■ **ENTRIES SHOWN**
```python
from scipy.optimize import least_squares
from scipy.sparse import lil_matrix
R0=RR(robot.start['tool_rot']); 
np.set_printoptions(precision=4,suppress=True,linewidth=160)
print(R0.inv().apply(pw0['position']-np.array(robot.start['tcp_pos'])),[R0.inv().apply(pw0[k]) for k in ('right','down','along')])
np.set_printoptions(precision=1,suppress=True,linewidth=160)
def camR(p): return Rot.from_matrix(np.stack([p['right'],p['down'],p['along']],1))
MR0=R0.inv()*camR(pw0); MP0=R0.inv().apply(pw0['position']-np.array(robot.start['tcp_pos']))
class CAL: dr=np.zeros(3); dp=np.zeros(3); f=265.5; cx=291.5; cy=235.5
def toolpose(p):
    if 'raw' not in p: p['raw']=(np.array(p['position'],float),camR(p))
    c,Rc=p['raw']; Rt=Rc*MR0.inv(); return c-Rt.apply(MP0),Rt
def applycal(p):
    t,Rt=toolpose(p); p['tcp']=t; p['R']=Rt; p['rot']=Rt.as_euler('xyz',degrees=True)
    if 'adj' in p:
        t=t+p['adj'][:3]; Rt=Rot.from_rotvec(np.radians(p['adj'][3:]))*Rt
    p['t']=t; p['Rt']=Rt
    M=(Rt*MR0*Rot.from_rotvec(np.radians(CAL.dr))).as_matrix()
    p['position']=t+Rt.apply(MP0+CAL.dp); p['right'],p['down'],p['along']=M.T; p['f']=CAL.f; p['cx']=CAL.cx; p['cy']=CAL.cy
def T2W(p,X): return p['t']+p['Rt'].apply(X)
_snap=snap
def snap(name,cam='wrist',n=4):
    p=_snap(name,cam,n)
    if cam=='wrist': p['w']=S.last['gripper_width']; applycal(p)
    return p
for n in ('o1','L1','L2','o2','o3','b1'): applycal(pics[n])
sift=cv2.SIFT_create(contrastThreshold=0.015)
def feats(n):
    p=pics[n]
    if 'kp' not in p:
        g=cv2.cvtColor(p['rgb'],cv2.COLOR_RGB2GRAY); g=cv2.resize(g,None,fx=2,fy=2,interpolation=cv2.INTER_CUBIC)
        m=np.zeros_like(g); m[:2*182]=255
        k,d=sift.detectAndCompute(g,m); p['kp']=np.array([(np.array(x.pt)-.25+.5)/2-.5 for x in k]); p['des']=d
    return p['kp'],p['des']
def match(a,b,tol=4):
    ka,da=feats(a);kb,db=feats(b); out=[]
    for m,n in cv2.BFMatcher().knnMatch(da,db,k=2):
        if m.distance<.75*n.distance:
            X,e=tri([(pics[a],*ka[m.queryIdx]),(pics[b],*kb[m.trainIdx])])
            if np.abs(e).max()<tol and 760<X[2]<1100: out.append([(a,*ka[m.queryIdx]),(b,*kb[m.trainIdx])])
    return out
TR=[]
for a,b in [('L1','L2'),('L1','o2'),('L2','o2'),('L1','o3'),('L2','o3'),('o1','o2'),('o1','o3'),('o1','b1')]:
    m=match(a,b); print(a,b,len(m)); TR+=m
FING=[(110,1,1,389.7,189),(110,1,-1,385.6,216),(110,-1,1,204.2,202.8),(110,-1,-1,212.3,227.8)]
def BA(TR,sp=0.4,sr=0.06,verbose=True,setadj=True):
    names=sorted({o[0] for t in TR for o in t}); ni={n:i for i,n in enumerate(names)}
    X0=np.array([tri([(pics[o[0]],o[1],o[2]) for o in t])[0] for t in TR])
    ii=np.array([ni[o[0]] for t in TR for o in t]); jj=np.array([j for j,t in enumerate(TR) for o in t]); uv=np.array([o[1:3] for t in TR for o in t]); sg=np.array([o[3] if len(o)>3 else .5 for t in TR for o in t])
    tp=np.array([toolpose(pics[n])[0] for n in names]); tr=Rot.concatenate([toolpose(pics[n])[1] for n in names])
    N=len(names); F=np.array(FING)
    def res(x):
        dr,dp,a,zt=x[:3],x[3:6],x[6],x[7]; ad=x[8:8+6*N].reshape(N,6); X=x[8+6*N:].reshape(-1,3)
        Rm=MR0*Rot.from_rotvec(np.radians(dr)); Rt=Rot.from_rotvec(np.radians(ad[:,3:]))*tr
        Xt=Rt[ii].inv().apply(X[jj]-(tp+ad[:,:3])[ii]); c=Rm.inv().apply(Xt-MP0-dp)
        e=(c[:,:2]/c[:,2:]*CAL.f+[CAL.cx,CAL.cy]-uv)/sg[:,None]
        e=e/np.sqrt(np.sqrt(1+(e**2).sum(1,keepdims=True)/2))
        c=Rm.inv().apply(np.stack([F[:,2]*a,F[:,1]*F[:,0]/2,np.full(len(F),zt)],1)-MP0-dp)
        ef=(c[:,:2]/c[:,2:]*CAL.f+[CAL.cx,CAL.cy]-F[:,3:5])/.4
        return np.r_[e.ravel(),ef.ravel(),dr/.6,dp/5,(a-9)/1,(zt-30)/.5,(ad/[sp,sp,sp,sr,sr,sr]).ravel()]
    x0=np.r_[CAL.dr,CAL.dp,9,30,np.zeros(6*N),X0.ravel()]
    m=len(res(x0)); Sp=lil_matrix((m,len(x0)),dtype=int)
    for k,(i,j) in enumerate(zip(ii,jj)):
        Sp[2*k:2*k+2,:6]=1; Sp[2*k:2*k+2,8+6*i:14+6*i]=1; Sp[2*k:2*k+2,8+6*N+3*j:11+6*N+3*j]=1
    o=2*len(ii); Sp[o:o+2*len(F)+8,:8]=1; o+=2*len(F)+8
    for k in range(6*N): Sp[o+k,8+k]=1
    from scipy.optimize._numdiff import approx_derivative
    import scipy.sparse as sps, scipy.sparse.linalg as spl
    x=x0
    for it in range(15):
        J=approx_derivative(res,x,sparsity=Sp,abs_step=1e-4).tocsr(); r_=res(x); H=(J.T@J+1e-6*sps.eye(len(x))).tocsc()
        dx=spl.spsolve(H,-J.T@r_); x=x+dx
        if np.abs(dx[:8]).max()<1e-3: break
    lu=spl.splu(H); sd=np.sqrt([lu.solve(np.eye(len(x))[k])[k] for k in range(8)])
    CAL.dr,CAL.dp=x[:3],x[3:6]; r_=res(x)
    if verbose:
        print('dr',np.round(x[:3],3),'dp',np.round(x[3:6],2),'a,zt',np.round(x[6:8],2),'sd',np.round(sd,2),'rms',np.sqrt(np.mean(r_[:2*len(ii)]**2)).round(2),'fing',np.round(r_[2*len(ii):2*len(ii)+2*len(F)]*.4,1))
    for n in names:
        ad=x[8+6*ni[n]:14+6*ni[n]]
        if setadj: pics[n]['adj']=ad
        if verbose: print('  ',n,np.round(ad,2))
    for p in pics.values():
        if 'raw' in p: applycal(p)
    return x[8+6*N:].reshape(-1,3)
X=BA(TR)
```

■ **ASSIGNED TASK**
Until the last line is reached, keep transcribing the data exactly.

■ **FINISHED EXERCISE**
```python
from scipy.optimize import least_squares
from scipy.sparse import lil_matrix
R0=RR(robot.start['tool_rot']); 
np.set_printoptions(precision=4,suppress=True,linewidth=160)
print(R0.inv().apply(pw0['position']-np.array(robot.start['tcp_pos'])),[R0.inv().apply(pw0[k]) for k in ('right','down','along')])
np.set_printoptions(precision=1,suppress=True,linewidth=160)
def camR(p): return Rot.from_matrix(np.stack([p['right'],p['down'],p['along']],1))
MR0=R0.inv()*camR(pw0); MP0=R0.inv().apply(pw0['position']-np.array(robot.start['tcp_pos']))
class CAL: dr=np.zeros(3); dp=np.zeros(3); f=265.5; cx=291.5; cy=235.5
def toolpose(p):
    if 'raw' not in p: p['raw']=(np.array(p['position'],float),camR(p))
    c,Rc=p['raw']; Rt=Rc*MR0.inv(); return c-Rt.apply(MP0),Rt
def applycal(p):
    t,Rt=toolpose(p); p['tcp']=t; p['R']=Rt; p['rot']=Rt.as_euler('xyz',degrees=True)
    if 'adj' in p:
        t=t+p['adj'][:3]; Rt=Rot.from_rotvec(np.radians(p['adj'][3:]))*Rt
    p['t']=t; p['Rt']=Rt
    M=(Rt*MR0*Rot.from_rotvec(np.radians(CAL.dr))).as_matrix()
    p['position']=t+Rt.apply(MP0+CAL.dp); p['right'],p['down'],p['along']=M.T; p['f']=CAL.f; p['cx']=CAL.cx; p['cy']=CAL.cy
def T2W(p,X): return p['t']+p['Rt'].apply(X)
_snap=snap
def snap(name,cam='wrist',n=4):
    p=_snap(name,cam,n)
    if cam=='wrist': p['w']=S.last['gripper_width']; applycal(p)
    return p
for n in ('o1','L1','L2','o2','o3','b1'): applycal(pics[n])
sift=cv2.SIFT_create(contrastThreshold=0.015)
def feats(n):
    p=pics[n]
    if 'kp' not in p:
        g=cv2.cvtColor(p['rgb'],cv2.COLOR_RGB2GRAY); g=cv2.resize(g,None,fx=2,fy=2,interpolation=cv2.INTER_CUBIC)
        m=np.zeros_like(g); m[:2*182]=255
        k,d=sift.detectAndCompute(g,m); p['kp']=np.array([(np.array(x.pt)-.25+.5)/2-.5 for x in k]); p['des']=d
    return p['kp'],p['des']
def match(a,b,tol=4):
    ka,da=feats(a);kb,db=feats(b); out=[]
    for m,n in cv2.BFMatcher().knnMatch(da,db,k=2):
        if m.distance<.75*n.distance:
            X,e=tri([(pics[a],*ka[m.queryIdx]),(pics[b],*kb[m.trainIdx])])
            if np.abs(e).max()<tol and 760<X[2]<1100: out.append([(a,*ka[m.queryIdx]),(b,*kb[m.trainIdx])])
    return out
TR=[]
for a,b in [('L1','L2'),('L1','o2'),('L2','o2'),('L1','o3'),('L2','o3'),('o1','o2'),('o1','o3'),('o1','b1')]:
    m=match(a,b); print(a,b,len(m)); TR+=m
FING=[(110,1,1,389.7,189),(110,1,-1,385.6,216),(110,-1,1,204.2,202.8),(110,-1,-1,212.3,227.8)]
def BA(TR,sp=0.4,sr=0.06,verbose=True,setadj=True):
    names=sorted({o[0] for t in TR for o in t}); ni={n:i for i,n in enumerate(names)}
    X0=np.array([tri([(pics[o[0]],o[1],o[2]) for o in t])[0] for t in TR])
    ii=np.array([ni[o[0]] for t in TR for o in t]); jj=np.array([j for j,t in enumerate(TR) for o in t]); uv=np.array([o[1:3] for t in TR for o in t]); sg=np.array([o[3] if len(o)>3 else .5 for t in TR for o in t])
    tp=np.array([toolpose(pics[n])[0] for n in names]); tr=Rot.concatenate([toolpose(pics[n])[1] for n in names])
    N=len(names); F=np.array(FING)
    def res(x):
        dr,dp,a,zt=x[:3],x[3:6],x[6],x[7]; ad=x[8:8+6*N].reshape(N,6); X=x[8+6*N:].reshape(-1,3)
        Rm=MR0*Rot.from_rotvec(np.radians(dr)); Rt=Rot.from_rotvec(np.radians(ad[:,3:]))*tr
        Xt=Rt[ii].inv().apply(X[jj]-(tp+ad[:,:3])[ii]); c=Rm.inv().apply(Xt-MP0-dp)
        e=(c[:,:2]/c[:,2:]*CAL.f+[CAL.cx,CAL.cy]-uv)/sg[:,None]
        e=e/np.sqrt(np.sqrt(1+(e**2).sum(1,keepdims=True)/2))
        c=Rm.inv().apply(np.stack([F[:,2]*a,F[:,1]*F[:,0]/2,np.full(len(F),zt)],1)-MP0-dp)
        ef=(c[:,:2]/c[:,2:]*CAL.f+[CAL.cx,CAL.cy]-F[:,3:5])/.4
        return np.r_[e.ravel(),ef.ravel(),dr/.6,dp/5,(a-9)/1,(zt-30)/.5,(ad/[sp,sp,sp,sr,sr,sr]).ravel()]
    x0=np.r_[CAL.dr,CAL.dp,9,30,np.zeros(6*N),X0.ravel()]
    m=len(res(x0)); Sp=lil_matrix((m,len(x0)),dtype=int)
    for k,(i,j) in enumerate(zip(ii,jj)):
        Sp[2*k:2*k+2,:6]=1; Sp[2*k:2*k+2,8+6*i:14+6*i]=1; Sp[2*k:2*k+2,8+6*N+3*j:11+6*N+3*j]=1
    o=2*len(ii); Sp[o:o+2*len(F)+8,:8]=1; o+=2*len(F)+8
    for k in range(6*N): Sp[o+k,8+k]=1
    from scipy.optimize._numdiff import approx_derivative
    import scipy.sparse as sps, scipy.sparse.linalg as spl
    x=x0
    for it in range(15):
        J=approx_derivative(res,x,sparsity=Sp,abs_step=1e-4).tocsr(); r_=res(x); H=(J.T@J+1e-6*sps.eye(len(x))).tocsc()
        dx=spl.spsolve(H,-J.T@r_); x=x+dx
        if np.abs(dx[:8]).max()<1e-3: break
    lu=spl.splu(H); sd=np.sqrt([lu.solve(np.eye(len(x))[k])[k] for k in range(8)])
    CAL.dr,CAL.dp=x[:3],x[3:6]; r_=res(x)
    if verbose:
        print('dr',np.round(x[:3],3),'dp',np.round(x[3:6],2),'a,zt',np.round(x[6:8],2),'sd',np.round(sd,2),'rms',np.sqrt(np.mean(r_[:2*len(ii)]**2)).round(2),'fing',np.round(r_[2*len(ii):2*len(ii)+2*len(F)]*.4,1))
    for n in names:
        ad=x[8+6*ni[n]:14+6*ni[n]]
        if setadj: pics[n]['adj']=ad
        if verbose: print('  ',n,np.round(ad,2))
    for p in pics.values():
        if 'raw' in p: applycal(p)
    return x[8+6*N:].reshape(-1,3)
X=BA(TR)
```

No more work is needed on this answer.